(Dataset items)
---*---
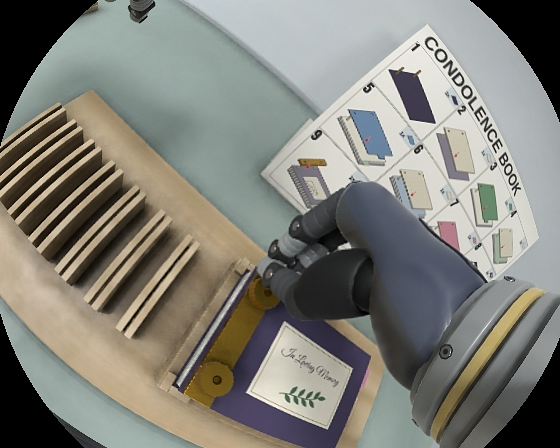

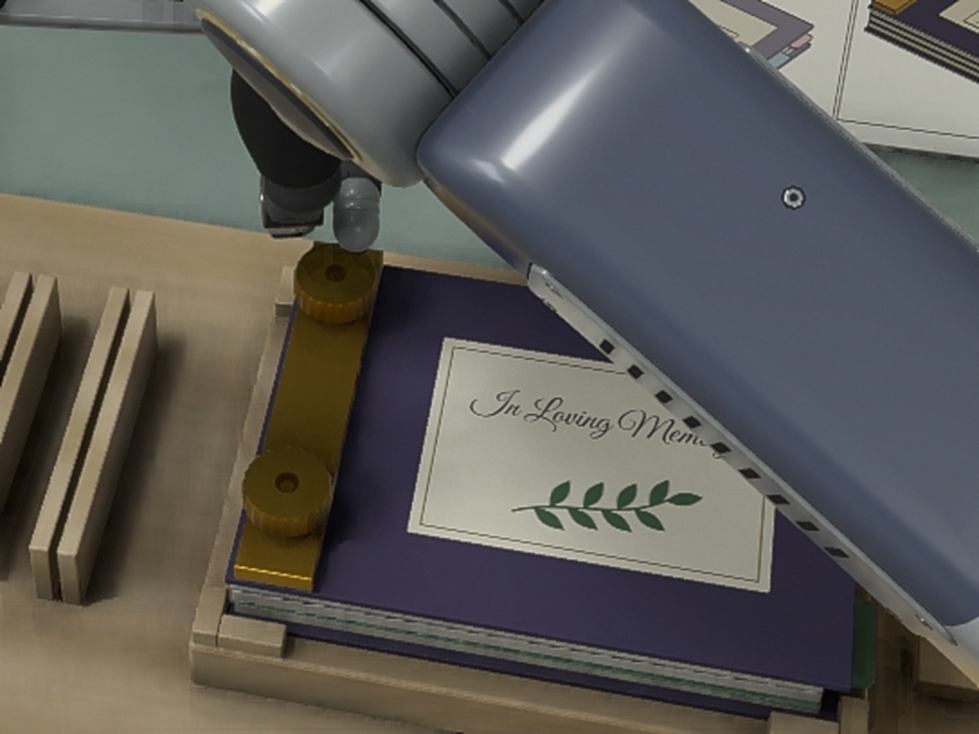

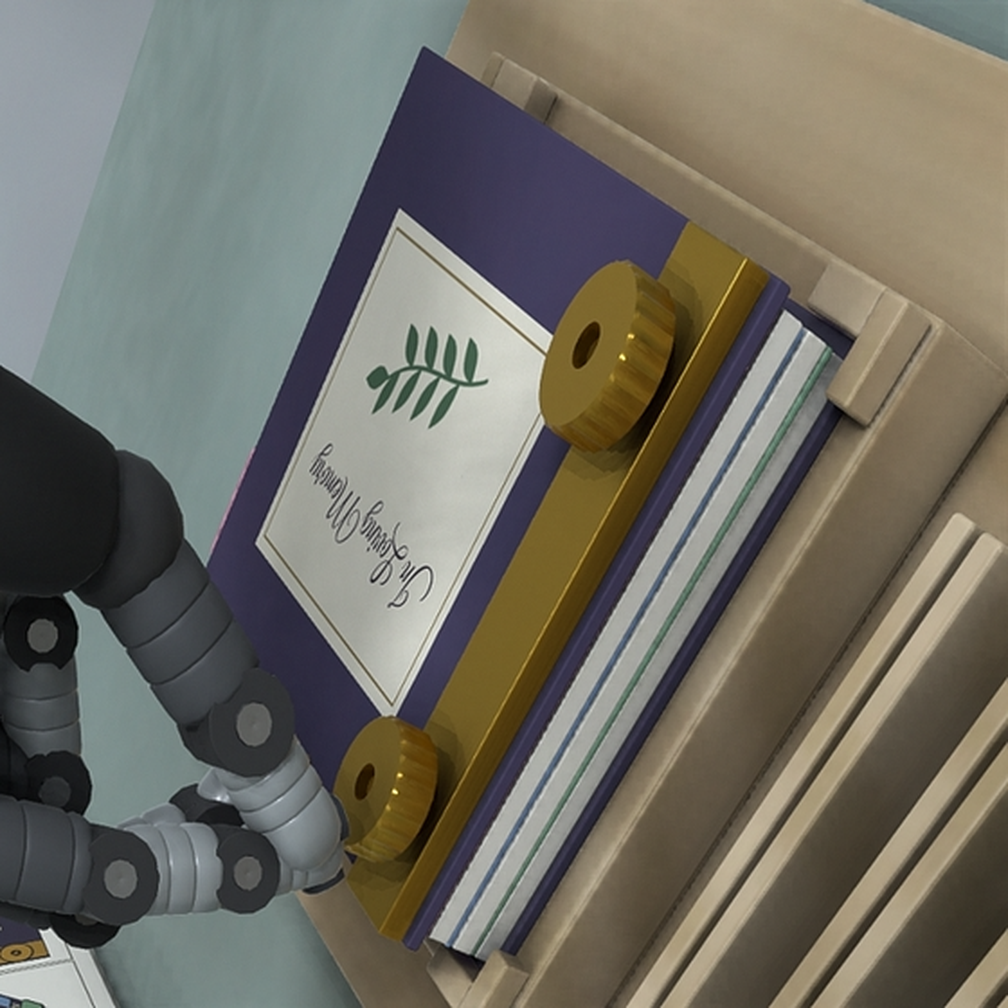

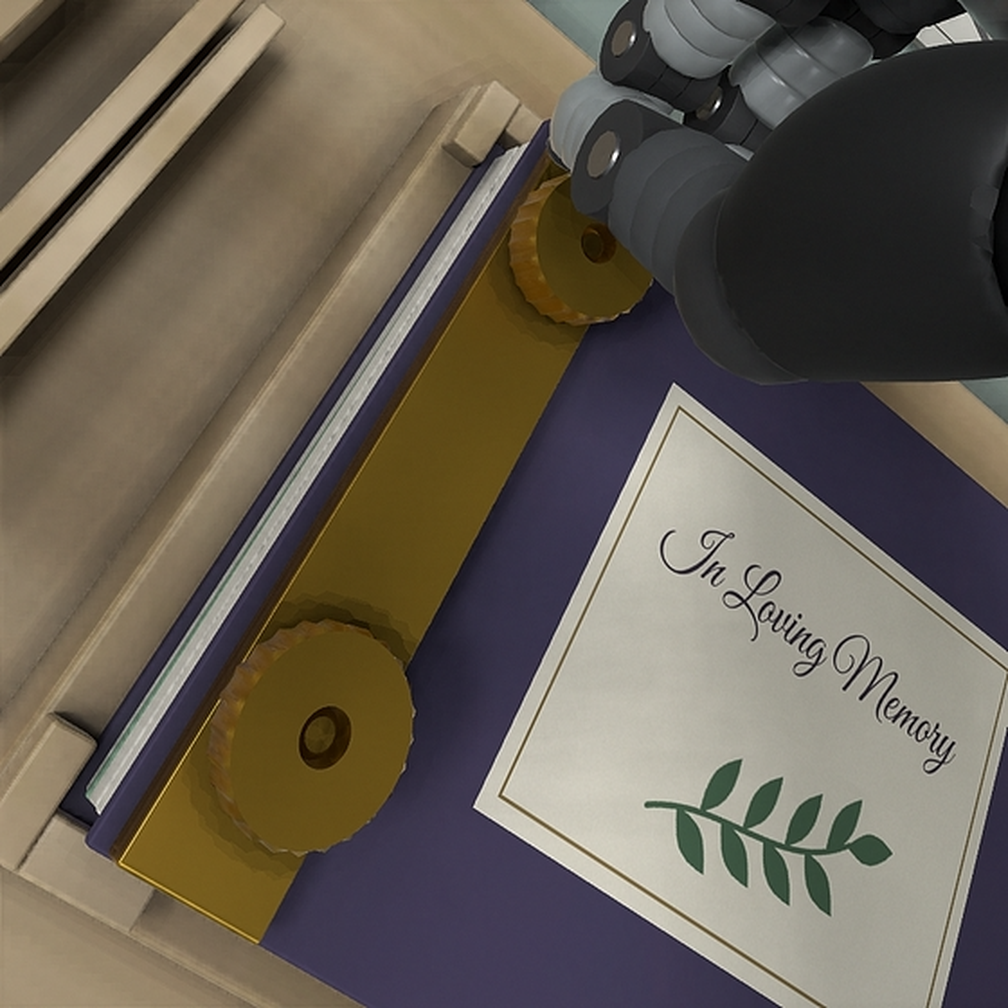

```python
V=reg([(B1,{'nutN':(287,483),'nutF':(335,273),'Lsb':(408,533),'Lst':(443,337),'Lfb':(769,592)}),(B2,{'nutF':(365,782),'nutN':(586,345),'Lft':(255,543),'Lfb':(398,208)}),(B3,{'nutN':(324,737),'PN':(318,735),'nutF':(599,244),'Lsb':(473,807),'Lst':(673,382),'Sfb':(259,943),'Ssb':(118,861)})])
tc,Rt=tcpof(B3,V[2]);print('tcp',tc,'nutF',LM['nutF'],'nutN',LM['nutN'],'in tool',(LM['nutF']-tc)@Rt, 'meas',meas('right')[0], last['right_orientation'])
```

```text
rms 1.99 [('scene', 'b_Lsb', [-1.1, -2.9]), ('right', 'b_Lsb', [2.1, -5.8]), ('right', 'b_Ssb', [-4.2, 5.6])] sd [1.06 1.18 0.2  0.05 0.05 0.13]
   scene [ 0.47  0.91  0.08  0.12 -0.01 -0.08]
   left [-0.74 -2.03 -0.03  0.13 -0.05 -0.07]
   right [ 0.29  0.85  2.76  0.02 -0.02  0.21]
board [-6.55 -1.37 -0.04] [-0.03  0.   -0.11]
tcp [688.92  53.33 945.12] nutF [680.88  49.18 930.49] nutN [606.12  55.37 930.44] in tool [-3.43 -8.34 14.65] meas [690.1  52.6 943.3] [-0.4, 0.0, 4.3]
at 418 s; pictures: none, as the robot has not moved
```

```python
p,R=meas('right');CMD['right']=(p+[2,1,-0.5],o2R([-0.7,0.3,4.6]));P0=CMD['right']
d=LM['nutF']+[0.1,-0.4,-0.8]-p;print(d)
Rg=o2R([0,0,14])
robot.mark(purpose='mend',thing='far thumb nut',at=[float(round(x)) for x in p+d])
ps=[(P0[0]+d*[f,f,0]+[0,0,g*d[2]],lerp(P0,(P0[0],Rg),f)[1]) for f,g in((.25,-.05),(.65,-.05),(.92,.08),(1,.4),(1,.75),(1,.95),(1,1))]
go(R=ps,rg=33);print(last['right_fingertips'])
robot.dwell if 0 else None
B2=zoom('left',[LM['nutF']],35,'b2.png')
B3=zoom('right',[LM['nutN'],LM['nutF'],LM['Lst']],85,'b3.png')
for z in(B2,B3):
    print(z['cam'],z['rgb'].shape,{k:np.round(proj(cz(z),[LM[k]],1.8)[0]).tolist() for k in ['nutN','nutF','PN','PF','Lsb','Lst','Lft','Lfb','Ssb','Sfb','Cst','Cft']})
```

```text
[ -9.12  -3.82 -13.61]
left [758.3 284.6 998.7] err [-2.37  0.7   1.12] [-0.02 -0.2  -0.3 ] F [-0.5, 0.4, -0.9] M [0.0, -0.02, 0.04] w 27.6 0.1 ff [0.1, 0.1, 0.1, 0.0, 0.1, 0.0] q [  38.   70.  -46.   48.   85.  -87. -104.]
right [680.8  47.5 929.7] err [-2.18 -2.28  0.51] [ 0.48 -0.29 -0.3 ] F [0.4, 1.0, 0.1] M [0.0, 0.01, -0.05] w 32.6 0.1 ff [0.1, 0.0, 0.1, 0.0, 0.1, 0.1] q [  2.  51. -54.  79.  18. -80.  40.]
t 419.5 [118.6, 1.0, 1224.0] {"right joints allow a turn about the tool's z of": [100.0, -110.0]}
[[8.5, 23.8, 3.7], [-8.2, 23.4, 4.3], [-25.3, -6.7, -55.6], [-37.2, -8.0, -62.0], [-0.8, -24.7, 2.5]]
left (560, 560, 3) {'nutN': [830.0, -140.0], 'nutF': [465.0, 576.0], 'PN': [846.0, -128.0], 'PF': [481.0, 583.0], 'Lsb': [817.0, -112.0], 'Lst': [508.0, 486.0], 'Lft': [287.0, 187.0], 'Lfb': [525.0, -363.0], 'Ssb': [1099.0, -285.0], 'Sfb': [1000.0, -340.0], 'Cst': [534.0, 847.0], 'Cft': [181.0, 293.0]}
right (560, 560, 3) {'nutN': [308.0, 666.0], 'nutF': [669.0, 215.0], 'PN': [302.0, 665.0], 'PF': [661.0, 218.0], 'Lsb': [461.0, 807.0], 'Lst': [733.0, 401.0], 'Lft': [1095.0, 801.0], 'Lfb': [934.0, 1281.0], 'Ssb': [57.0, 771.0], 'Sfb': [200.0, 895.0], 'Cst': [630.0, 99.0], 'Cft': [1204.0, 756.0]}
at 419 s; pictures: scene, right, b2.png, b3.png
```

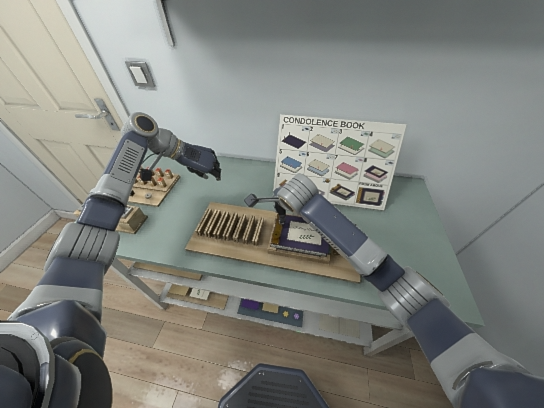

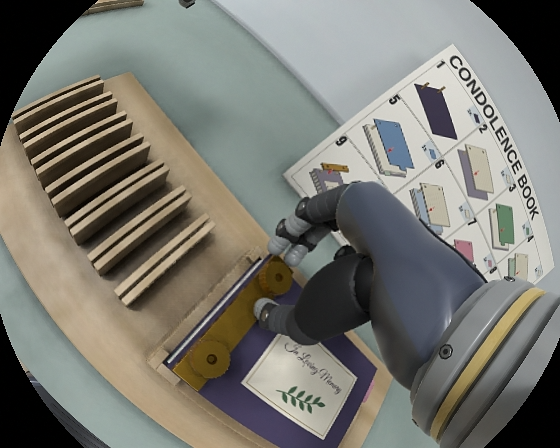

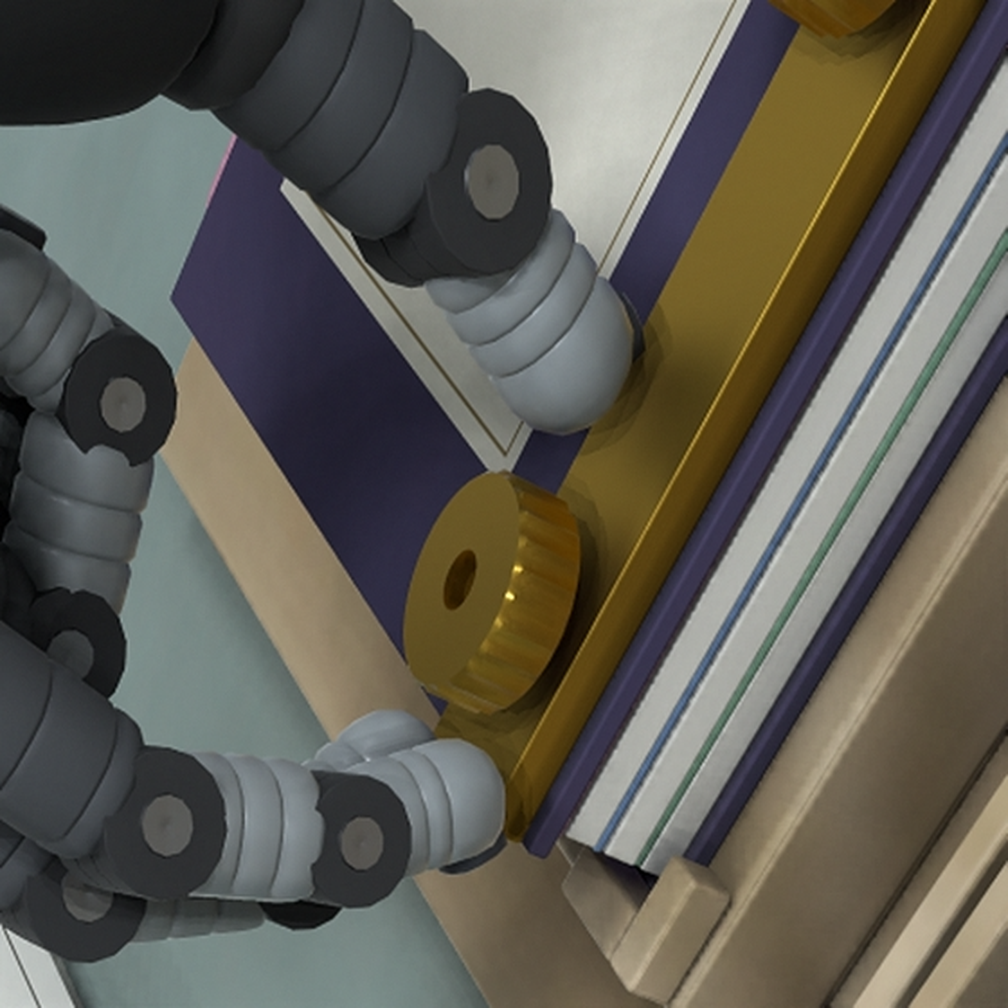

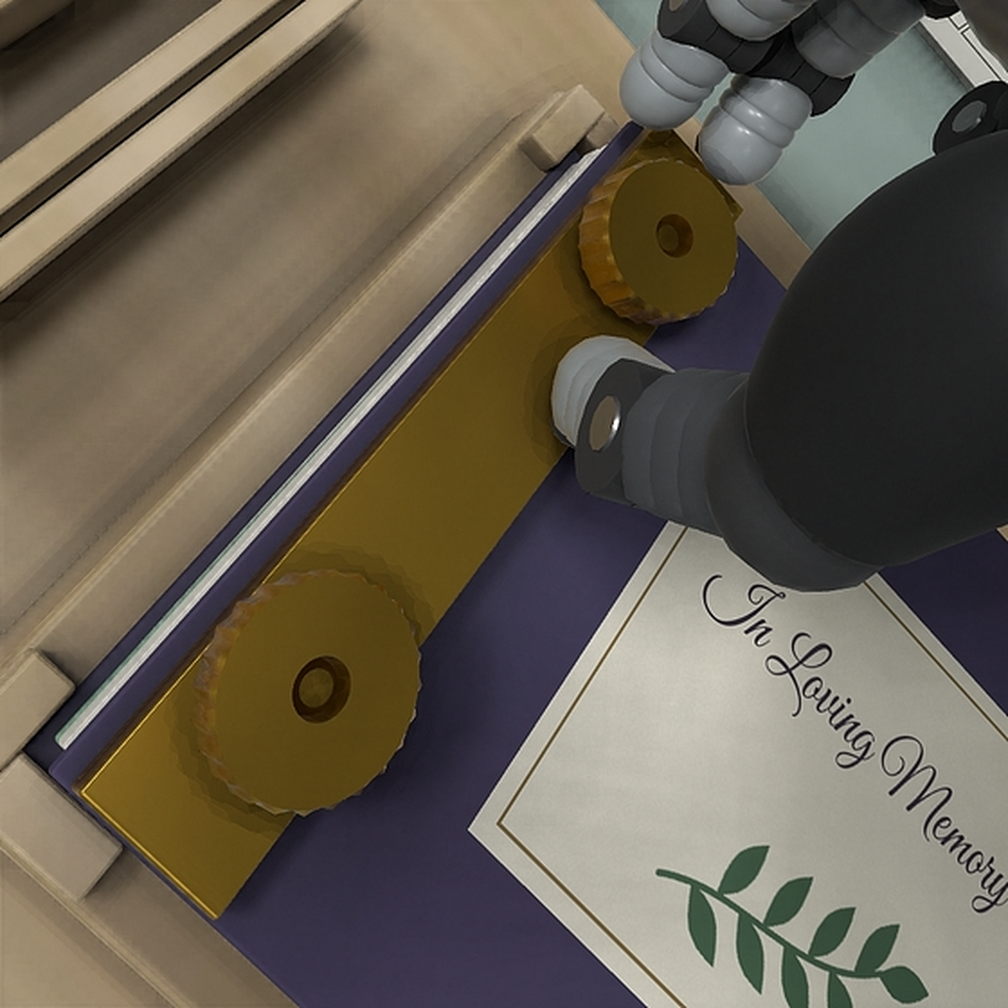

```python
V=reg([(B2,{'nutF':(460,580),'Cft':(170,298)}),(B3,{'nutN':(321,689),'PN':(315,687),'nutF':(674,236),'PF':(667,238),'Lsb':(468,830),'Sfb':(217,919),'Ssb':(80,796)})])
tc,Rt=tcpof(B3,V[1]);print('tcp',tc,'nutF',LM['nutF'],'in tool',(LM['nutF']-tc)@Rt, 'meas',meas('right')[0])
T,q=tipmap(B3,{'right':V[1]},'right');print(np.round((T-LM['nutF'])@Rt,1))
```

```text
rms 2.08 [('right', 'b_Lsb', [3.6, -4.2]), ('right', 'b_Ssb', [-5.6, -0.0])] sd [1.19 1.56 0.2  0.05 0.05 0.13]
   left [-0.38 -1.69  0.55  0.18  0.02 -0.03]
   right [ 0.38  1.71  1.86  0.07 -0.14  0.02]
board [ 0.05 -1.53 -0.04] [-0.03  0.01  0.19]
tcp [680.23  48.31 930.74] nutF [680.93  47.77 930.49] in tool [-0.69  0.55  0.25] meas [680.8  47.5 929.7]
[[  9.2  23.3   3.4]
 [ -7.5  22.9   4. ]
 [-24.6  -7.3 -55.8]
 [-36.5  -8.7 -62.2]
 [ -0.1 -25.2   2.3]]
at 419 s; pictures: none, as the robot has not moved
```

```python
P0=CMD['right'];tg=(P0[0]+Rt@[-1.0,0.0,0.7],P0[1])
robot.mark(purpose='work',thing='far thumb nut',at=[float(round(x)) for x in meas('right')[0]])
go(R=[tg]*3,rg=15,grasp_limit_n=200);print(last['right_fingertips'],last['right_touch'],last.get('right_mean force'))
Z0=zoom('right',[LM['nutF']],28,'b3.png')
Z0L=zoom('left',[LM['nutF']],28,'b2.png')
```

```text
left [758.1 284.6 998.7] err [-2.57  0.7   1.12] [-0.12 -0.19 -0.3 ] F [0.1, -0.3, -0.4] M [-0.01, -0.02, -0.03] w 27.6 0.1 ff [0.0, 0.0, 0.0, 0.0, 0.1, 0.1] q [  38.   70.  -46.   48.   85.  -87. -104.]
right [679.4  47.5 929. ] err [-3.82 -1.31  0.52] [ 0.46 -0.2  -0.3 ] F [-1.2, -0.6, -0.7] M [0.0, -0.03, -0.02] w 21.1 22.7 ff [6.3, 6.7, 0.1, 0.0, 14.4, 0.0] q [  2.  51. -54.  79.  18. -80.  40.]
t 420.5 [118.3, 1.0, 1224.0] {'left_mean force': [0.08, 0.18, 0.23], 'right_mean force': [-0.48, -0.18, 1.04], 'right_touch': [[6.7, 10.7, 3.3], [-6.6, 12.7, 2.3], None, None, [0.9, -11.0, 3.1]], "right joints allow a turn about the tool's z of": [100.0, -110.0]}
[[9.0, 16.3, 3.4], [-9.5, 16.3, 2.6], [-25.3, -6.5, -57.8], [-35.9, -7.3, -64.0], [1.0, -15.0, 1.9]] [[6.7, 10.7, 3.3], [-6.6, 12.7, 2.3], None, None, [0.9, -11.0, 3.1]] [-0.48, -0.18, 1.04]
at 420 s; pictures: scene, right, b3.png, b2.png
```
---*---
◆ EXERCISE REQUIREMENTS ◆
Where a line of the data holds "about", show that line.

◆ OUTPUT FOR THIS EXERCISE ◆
t 419.5 [118.6, 1.0, 1224.0] {"right joints allow a turn about the tool's z of": [100.0, -110.0]}
t 420.5 [118.3, 1.0, 1224.0] {'left_mean force': [0.08, 0.18, 0.23], 'right_mean force': [-0.48, -0.18, 1.04], 'right_touch': [[6.7, 10.7, 3.3], [-6.6, 12.7, 2.3], None, None, [0.9, -11.0, 3.1]], "right joints allow a turn about the tool's z of": [100.0, -110.0]}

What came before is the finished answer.